To expand the conversation, Ralph Brown Draughon Library’s Special Collections Department loaned materials from their collections; JCSM appreciates their kind collaboration. We also thank the Auburn University Museum of Natural History in the College of Science and Mathematics for loaning materials from their ornithology collection.

Claire Wilson

“Collections and Collecting”

“As the acquisition is incorporated into the collector’s self, it is imparted with a sense of sacredness. This sacredness may be enhanced through contagion, where the collector infers a magical connection to the collectible’s creator or prior owner through ownership and handling of the collectible” (William D. McIntosh and Brandon Schmeichel paraphrasing Russell Belk, 1995).
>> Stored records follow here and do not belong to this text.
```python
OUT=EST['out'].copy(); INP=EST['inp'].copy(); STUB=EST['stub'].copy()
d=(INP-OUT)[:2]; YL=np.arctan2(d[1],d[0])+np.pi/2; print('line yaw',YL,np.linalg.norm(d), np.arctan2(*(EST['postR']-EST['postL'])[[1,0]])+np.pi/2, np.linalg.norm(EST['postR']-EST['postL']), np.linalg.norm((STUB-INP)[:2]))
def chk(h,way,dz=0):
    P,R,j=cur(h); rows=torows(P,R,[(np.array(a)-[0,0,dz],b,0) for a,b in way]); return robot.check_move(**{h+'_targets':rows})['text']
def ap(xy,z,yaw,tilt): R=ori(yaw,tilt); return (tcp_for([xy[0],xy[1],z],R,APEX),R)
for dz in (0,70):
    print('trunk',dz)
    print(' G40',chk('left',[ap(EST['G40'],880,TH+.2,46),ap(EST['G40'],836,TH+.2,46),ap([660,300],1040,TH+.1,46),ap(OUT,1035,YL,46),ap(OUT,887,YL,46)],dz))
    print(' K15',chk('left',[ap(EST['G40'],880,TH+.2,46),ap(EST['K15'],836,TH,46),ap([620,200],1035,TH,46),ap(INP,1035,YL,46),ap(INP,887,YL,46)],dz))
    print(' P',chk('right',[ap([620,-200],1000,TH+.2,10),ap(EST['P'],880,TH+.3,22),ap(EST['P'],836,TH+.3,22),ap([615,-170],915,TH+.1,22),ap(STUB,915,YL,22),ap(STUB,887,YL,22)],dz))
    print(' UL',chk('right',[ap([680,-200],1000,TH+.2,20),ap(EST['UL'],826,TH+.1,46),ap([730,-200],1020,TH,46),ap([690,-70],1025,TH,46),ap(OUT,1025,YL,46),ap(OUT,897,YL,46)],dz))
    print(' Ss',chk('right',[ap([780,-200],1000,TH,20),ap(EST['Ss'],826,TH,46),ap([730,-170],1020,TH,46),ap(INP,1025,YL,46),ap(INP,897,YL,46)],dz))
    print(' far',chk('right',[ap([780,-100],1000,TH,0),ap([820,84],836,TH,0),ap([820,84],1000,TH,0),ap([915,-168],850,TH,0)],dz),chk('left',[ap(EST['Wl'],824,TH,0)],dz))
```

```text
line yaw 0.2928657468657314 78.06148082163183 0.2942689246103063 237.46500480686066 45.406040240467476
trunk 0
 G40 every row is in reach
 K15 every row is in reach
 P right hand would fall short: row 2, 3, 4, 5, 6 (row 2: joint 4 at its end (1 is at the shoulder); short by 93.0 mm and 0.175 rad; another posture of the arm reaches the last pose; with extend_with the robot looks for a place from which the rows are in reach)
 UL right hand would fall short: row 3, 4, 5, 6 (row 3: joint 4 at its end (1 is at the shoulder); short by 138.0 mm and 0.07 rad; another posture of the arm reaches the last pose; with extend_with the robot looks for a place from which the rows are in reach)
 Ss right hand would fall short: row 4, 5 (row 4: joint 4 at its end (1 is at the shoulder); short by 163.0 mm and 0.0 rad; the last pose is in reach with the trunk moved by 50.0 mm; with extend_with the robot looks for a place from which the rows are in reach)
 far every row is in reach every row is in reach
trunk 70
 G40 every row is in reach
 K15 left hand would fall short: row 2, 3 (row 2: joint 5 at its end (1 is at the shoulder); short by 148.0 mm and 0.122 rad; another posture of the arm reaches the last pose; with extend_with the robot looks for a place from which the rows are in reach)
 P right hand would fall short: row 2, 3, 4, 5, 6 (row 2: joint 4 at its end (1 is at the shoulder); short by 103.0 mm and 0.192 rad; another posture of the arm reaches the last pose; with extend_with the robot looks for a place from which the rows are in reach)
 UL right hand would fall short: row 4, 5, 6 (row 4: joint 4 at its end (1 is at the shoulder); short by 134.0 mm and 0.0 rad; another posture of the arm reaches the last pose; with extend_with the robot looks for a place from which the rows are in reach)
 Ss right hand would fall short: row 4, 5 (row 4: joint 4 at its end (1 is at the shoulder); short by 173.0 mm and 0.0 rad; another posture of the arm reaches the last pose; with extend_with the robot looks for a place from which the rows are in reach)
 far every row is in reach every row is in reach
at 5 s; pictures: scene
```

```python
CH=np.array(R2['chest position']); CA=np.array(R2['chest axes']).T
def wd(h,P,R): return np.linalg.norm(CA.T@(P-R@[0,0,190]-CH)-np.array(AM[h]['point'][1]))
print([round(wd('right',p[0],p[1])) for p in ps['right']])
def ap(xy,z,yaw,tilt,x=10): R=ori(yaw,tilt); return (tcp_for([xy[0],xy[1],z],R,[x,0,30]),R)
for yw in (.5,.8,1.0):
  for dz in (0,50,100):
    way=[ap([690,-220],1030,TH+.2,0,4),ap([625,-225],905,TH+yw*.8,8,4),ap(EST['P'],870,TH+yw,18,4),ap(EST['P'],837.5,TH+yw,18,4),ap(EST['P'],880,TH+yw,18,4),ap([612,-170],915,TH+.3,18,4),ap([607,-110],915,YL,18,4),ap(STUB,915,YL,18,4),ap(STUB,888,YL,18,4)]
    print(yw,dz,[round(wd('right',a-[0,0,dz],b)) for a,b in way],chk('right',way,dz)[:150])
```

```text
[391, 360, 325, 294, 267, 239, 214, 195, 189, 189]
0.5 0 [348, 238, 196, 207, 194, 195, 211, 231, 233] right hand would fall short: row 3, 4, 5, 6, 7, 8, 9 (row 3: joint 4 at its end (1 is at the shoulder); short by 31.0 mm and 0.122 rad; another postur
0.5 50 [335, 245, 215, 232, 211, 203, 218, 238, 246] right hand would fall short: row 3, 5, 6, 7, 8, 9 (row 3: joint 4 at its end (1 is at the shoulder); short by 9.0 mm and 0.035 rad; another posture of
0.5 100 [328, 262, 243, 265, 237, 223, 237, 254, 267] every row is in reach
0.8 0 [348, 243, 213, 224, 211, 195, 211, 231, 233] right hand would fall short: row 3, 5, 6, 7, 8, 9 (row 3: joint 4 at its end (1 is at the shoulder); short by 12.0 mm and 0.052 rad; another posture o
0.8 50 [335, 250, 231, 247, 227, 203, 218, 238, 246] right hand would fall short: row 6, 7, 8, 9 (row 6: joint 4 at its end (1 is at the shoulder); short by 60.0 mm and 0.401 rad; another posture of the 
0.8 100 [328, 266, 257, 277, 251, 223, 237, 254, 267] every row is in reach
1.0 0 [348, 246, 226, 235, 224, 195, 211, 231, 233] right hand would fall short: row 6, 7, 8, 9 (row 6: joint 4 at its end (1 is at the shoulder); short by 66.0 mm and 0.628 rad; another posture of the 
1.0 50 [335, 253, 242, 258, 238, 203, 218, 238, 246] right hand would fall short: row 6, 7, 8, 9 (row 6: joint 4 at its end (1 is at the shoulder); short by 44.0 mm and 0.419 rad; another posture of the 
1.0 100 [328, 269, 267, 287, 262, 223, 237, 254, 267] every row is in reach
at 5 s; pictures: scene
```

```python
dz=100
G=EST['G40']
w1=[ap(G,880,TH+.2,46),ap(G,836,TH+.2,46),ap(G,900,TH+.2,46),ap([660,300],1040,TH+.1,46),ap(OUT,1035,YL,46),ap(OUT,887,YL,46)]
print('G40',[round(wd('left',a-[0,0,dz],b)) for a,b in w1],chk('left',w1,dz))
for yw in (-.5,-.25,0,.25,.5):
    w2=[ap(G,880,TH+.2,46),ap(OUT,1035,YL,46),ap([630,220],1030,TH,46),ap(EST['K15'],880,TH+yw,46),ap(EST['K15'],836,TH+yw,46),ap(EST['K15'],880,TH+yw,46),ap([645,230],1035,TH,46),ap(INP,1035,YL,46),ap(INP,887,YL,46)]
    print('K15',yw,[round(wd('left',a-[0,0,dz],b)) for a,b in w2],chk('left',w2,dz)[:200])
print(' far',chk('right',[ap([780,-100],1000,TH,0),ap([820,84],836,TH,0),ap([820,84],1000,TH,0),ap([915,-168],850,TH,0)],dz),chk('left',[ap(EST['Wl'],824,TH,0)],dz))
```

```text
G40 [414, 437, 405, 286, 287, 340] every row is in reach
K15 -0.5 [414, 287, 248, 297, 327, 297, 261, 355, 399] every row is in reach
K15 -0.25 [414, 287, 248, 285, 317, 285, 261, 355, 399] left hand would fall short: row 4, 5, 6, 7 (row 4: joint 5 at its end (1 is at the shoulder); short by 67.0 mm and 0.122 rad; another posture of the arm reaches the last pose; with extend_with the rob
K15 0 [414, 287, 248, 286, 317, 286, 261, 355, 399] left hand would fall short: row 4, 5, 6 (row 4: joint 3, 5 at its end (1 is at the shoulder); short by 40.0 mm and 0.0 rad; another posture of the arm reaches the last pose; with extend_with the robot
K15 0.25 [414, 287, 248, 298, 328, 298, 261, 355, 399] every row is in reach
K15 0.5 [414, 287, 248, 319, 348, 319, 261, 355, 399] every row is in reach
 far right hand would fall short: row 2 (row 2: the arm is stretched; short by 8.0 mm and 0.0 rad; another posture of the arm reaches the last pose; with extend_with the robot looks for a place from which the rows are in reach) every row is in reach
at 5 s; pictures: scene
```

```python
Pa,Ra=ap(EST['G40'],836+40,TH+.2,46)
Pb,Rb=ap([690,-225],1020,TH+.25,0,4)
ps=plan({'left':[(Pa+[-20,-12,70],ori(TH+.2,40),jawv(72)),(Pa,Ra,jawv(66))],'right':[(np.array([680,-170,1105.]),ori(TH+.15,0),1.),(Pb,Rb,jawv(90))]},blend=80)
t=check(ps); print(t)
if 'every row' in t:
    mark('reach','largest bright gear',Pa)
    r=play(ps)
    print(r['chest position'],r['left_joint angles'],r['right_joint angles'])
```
I love to collect things. There’s art and books and music in my home, of course. But there are also nests and fossils and pods and seeds and lots of living creatures. And in my professional life as an editor for “The Encyclopedia of Alabama”, I get to collect my favorite thing: information. I think that the quote above gets to the heart of my collecting. I chose this lithograph by Stow Wengenroth, because it struck me as beautiful, but also as odd and slightly menacing. This artist “collected” an image of two birds that are not normally found together for his own reasons, and they work well together. In our collecting behaviors, we humans like to organize the world into neat categories, but this piece breaks that convention. I found that attractive because it made me think about the way we categorize things. I volunteer at the Auburn University Museum of Natural History in its paleontology collections.  I do so because I want to “collect” the experience of interacting with the world at a time I can never “be” in.  In the lab, scientists have organized the animal collections according to categories that made sense to them. Birds are in one set of drawers and dinosaurs are in another, but birds ARE dinosaurs. All of our categories are, at some level, manufactured. I don’t say this in a negative way, however.  The act of collecting—art, fossils, pets, data—helps give us the necessary illusion that we can make sense of our world.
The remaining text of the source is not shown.